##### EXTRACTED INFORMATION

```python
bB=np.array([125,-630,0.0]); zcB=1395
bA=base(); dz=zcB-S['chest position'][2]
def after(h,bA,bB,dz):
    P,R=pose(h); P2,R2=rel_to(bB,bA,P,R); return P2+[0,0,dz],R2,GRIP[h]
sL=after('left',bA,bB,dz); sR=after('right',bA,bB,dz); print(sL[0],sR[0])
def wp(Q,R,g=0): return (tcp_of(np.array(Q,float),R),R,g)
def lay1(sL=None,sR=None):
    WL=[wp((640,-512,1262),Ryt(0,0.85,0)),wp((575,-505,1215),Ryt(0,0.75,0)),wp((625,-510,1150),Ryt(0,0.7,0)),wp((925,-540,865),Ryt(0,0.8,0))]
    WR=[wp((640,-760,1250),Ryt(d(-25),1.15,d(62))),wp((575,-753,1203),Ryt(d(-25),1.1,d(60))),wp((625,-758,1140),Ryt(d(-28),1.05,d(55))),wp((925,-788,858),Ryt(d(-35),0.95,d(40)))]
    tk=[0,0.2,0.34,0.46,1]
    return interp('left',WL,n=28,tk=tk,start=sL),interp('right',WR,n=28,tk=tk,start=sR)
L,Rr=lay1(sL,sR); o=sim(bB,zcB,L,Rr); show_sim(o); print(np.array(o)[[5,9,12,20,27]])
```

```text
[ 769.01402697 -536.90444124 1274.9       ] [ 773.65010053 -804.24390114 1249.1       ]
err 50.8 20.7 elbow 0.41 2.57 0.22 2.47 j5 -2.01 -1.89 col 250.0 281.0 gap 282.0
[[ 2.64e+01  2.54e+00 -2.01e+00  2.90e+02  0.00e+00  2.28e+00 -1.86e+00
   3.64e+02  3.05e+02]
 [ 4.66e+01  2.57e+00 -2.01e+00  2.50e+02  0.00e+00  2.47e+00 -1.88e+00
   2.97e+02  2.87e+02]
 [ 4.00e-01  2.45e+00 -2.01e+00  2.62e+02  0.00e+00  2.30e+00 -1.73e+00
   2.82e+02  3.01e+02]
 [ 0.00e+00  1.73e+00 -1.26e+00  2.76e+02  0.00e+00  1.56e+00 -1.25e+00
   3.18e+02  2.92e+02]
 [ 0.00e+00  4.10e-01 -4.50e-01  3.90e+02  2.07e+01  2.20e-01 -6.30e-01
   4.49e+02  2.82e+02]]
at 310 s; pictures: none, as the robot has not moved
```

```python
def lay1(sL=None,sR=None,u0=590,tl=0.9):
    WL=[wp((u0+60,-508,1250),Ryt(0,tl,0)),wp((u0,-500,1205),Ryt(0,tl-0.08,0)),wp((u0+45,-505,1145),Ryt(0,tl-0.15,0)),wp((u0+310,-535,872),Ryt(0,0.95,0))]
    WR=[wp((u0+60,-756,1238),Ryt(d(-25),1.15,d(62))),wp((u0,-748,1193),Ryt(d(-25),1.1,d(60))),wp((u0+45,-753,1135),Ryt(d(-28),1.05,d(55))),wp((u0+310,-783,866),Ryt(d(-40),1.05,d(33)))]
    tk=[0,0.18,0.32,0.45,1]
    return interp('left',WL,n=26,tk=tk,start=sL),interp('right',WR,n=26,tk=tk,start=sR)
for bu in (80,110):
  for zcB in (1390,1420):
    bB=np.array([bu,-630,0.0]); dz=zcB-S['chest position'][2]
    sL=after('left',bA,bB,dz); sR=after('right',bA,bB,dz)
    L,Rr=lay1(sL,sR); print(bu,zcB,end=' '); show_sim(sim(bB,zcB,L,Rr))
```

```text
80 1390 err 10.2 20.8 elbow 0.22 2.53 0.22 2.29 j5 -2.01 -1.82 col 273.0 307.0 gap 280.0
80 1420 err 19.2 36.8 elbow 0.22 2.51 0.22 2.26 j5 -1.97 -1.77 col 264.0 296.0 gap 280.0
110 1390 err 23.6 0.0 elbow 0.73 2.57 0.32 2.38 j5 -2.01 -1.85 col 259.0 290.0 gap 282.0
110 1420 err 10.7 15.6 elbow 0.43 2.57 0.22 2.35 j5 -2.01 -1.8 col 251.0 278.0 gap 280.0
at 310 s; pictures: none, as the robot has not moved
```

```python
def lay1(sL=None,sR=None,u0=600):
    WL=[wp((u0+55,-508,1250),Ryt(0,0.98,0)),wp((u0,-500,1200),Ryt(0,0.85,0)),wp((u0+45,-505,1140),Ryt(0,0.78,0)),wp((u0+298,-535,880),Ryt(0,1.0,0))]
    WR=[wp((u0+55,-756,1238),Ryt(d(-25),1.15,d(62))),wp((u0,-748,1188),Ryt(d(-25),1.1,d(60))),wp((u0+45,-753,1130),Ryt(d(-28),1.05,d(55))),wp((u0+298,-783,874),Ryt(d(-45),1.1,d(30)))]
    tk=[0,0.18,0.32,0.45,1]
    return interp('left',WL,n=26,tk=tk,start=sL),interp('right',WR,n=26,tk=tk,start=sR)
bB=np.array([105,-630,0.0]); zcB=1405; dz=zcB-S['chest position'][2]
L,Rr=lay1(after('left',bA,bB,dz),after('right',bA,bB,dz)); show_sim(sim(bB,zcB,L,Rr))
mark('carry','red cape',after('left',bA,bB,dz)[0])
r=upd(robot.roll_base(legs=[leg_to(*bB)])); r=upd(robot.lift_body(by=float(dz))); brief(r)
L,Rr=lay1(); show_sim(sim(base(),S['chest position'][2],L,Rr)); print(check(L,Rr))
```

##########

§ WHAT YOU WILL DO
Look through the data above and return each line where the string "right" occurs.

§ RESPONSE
sL=after('left',bA,bB,dz); sR=after('right',bA,bB,dz); print(sL[0],sR[0])
    return interp('left',WL,n=28,tk=tk,start=sL),interp('right',WR,n=28,tk=tk,start=sR)
    return interp('left',WL,n=26,tk=tk,start=sL),interp('right',WR,n=26,tk=tk,start=sR)
    sL=after('left',bA,bB,dz); sR=after('right',bA,bB,dz)
    return interp('left',WL,n=26,tk=tk,start=sL),interp('right',WR,n=26,tk=tk,start=sR)
L,Rr=lay1(after('left',bA,bB,dz),after('right',bA,bB,dz)); show_sim(sim(bB,zcB,L,Rr))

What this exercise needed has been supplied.